Tussen de sober opgeschreven operatiescènes door haalt Paul jeugdherinneringen op. Het knappe van dit boek is dat Franssens, die intussen al lang geen vijftien meer is (hij werd geboren in 1938), consequent schrijft vanuit het perspectief van een vijftienjarige. Dat betekent dat de ervaringen van de jongen niet worden gekleurd door eventueel later opgedane levenswijsheid. Evenmin heeft de schrijver gekozen voor literatuur-ige opsmuk: er komen in het boek geen barokke zinnen voor. Het gevolg is dat je als lezer héél dicht bij de verteller komt te staan: je ervaart die verteller niet als de drieënvijftigjarige schrijver die hij is, maar als de vijftienjarige jongen die hij in 1953 was.
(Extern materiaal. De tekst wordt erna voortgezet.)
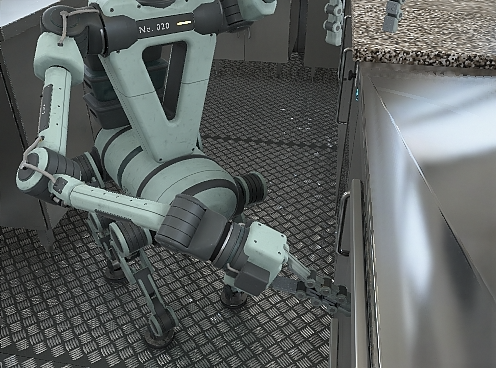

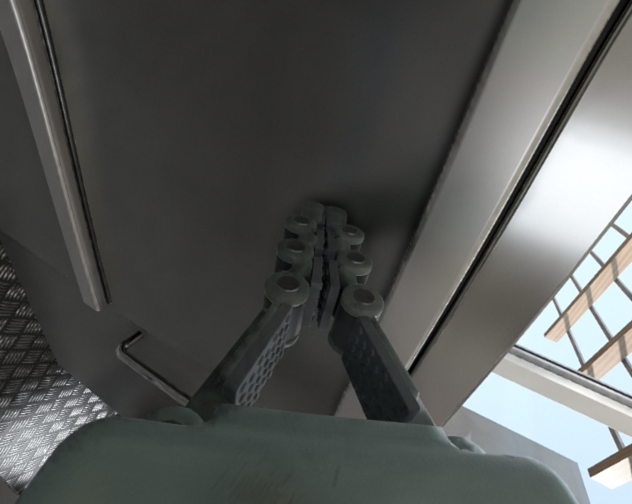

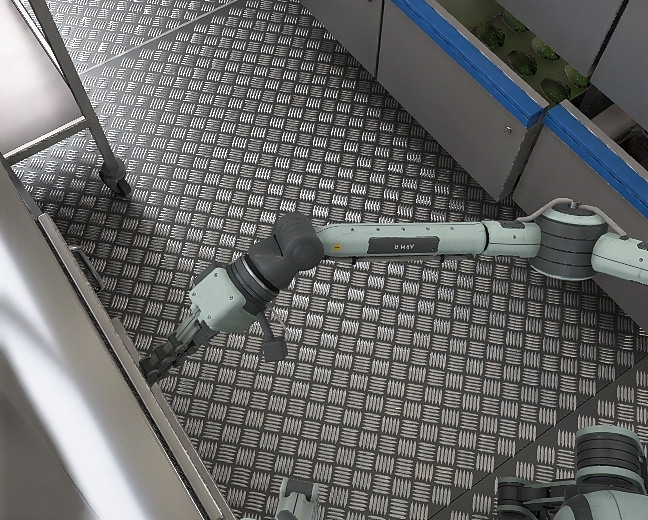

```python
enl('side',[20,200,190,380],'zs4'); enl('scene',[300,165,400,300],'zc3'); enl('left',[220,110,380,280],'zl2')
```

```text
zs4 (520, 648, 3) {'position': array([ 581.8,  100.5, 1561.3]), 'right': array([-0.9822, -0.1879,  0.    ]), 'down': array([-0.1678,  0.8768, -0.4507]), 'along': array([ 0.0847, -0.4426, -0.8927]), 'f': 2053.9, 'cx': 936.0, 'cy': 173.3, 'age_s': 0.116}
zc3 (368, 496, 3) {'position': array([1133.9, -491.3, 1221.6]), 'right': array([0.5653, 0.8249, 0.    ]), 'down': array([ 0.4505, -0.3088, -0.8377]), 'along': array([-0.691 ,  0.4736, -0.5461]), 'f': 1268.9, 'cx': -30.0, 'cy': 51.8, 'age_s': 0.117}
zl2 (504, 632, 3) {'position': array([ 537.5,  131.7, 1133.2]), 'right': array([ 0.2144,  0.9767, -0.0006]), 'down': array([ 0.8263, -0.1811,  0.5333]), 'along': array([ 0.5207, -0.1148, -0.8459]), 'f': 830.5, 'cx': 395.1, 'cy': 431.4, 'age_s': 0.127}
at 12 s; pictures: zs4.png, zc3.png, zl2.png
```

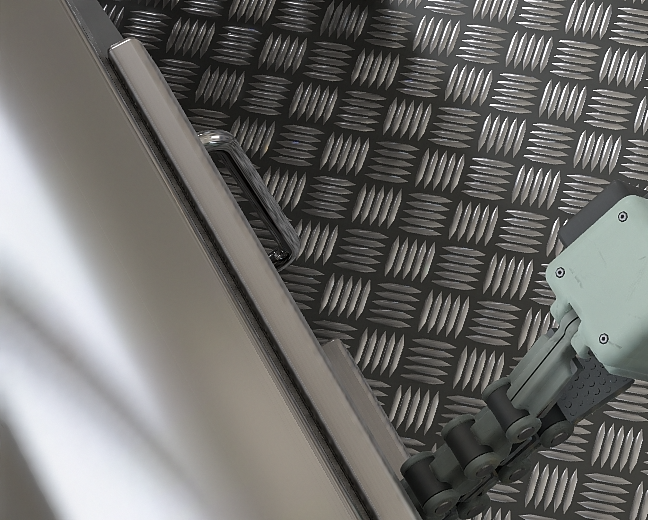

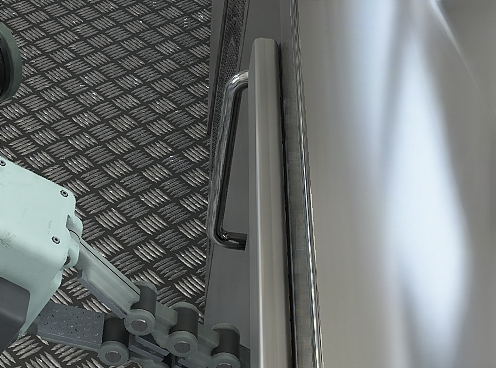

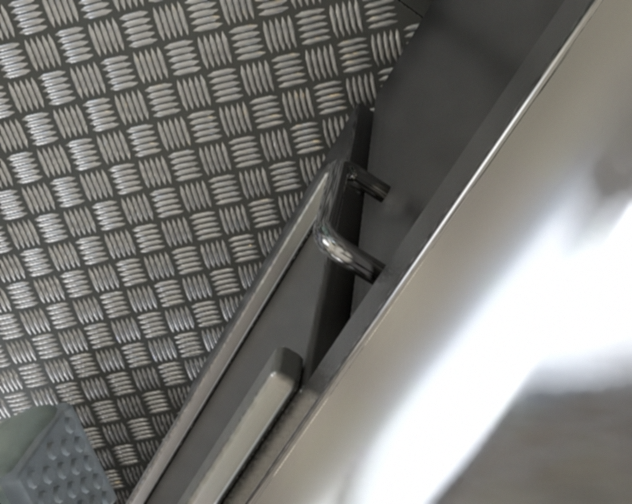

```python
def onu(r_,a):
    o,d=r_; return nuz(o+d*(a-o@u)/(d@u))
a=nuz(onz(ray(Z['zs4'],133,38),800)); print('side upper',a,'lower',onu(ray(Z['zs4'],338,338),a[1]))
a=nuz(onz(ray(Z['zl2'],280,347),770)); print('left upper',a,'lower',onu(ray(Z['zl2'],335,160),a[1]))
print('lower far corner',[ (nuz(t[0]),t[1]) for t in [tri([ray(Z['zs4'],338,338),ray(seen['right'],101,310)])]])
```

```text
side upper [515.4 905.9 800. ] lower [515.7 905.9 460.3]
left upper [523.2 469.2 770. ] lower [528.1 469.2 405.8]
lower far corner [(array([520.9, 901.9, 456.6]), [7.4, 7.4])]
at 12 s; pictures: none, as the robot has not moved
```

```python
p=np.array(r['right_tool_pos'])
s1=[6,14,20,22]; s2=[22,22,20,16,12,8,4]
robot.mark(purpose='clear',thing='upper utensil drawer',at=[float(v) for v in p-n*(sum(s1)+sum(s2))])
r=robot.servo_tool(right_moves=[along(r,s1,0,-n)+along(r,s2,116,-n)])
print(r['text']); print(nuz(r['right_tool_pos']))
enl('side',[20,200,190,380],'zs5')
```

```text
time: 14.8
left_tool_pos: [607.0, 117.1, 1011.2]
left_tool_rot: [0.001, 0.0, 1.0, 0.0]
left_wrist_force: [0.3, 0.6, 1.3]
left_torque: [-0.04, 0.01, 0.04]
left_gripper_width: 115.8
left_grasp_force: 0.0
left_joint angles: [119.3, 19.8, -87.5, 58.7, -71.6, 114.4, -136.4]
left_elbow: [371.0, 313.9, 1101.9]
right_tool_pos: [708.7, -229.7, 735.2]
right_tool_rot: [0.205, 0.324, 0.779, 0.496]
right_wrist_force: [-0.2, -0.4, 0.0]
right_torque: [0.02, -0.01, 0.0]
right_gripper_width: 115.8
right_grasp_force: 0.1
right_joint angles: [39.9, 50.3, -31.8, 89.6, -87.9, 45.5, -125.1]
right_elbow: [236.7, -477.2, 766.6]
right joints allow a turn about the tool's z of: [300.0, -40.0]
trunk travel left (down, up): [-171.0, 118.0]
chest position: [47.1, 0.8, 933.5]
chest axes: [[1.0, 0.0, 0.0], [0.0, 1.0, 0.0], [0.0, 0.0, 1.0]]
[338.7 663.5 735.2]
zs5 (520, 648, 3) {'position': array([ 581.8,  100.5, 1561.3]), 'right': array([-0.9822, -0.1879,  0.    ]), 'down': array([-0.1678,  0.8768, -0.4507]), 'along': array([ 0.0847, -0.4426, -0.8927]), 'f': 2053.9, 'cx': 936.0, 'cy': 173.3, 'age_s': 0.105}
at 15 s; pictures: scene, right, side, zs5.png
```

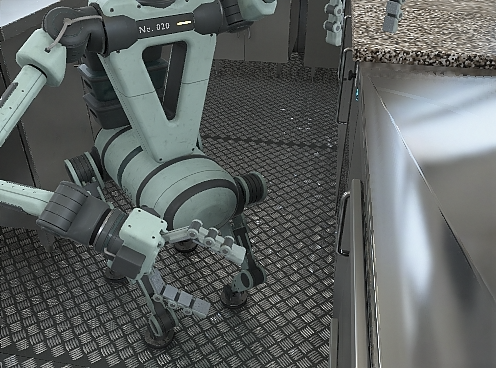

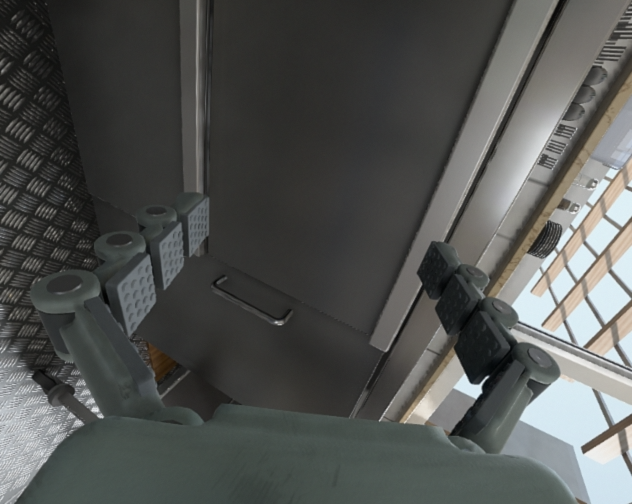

Dat betekent ook dat hij veel te raden over laat. Waarom zijn vader voor de Duitsers werkte, krijg je niet te horen. Wel herinnert Paul zich, terwijl de dokter een vierde gat in zijn hoofd boort: „Hij was een landverrader.” Er is ook niemand die nalaat om dat Paul in te peperen. Meester Stek, als hij Paul terug naar zijn plaats stuurt: „Heim ins Reich! Ha! Ha!” De leraar heeft Pauls schedelomvang gemeten om aan te tonen dat grootte van het hoofd niet per se iets zegt over intelligentie.
Ja jij, wiens vader tot de intelligente bollebozen behoort: weg- en waterbouwkundig ingenieur, is het niet? Een reislustige, zij het niet in alle opzichten vredelievende, of vaderlandslievende vader.
De vader was na zijn gevangenschap vaak van huis. In het boek is hij voornamelijk de afwezige. Een egocentrische, vreemde, vooral onbereikbare man die een keer zijn vrouw opsloot in een koelcel. Paul heeft, althans voor diens gevoel, zijn plaats ingenomen. Een gouden kind. De belangrijkste vraag die deze roman open laat, is of de schedellichting geholpen heeft. Vermoedelijk wel. Paul heeft de operatie in elk geval overleefd. Zijn moeder sterft twee jaar later aan eenzelfde ingreep.
Frank van Dijl
Jean-Paul Franssens – Een gouden kind. Roman. De Harmonie.
Deze recensie werd eerder gepubliceerd in Algemeen Dagblad, 4 juli 1991.